Psychiatr Serv 60:512-519, April 2009
doi: 10.1176/appi.ps.60.4.512
© 2009 American Psychiatric Association
Impact of the Medicare Modernization Act on Dually Eligible Persons With Psychiatric Diagnoses: A New York State Case Study
Kristine Jones, Ph.D.,
Carole Siegel, Ph.D.,
Dave N. Bertollo, B.A. and
Judith Samuels, Ph.D.
The authors are affiliated with the Statistical and Services Research Division, New York State Office of Mental Health, Nathan S. Kline Institute, 140 Old Orangeburg Rd., Orangeburg, NY 10962 (e-mail: siegel{at}nki.rfmh.org). Dr. Siegel is also with the Department of Psychiatry, New York University School of Medicine, New York City.

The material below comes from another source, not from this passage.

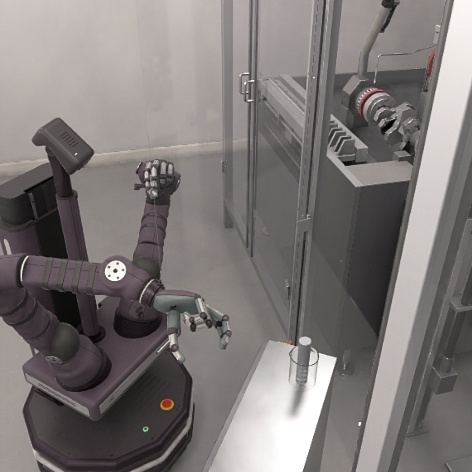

OBJECTIVE: The 2003 Medicare Modernization Act shifted medication coverage from Medicaid to Medicare for persons dually eligible for both programs. This study examined the extent to which access to psychiatric and concomitant medications was reduced for dually eligible individuals in New York State. It also examined the extent to which consumer copayments and state costs were changed when the act was implemented in 2006. METHODS: Data were from psychiatric medication Medicaid claims in 2002 for the 36,842 dually eligible adults with severe mental illness and from the 2006 formulary data of New York State's 15 prescription drug plans available after the Medicare Modernization Act was implemented. The study simulated how dually eligible persons in New York State would fare under the plans' random and best-fit enrollment scenarios, taking into account the additional coverage provided by New York State's 2006 safety net policy. RESULTS: Implementation of the Medication Modernization Act reduced drug availability and increased usage restrictions. A study-defined generosity measure estimated a 51%±19% reduction in access. Dually eligible individuals with depression experienced the largest treatment gap. Cost changes to the state were essentially budget neutral, primarily because of the required claw-back payment. Consumer copayments increased percentagewise, but actual dollar amounts remained small; increases were higher under best-fit enrollment compared with random enrollment. CONCLUSIONS: Without a generous safety net policy, dually eligible beneficiaries, especially those with depression, are likely to experience large gaps in their medication coverage and somewhat higher out-of-pocket costs. Treatment gaps were somewhat reduced by placement in best-fit plans, and such placement resulted in no added financial burden to the state. However, this resulted in higher consumer copayments—payments that are small in the actual dollar amount but that might have an impact on spending and on medication access for a largely poor consumer group.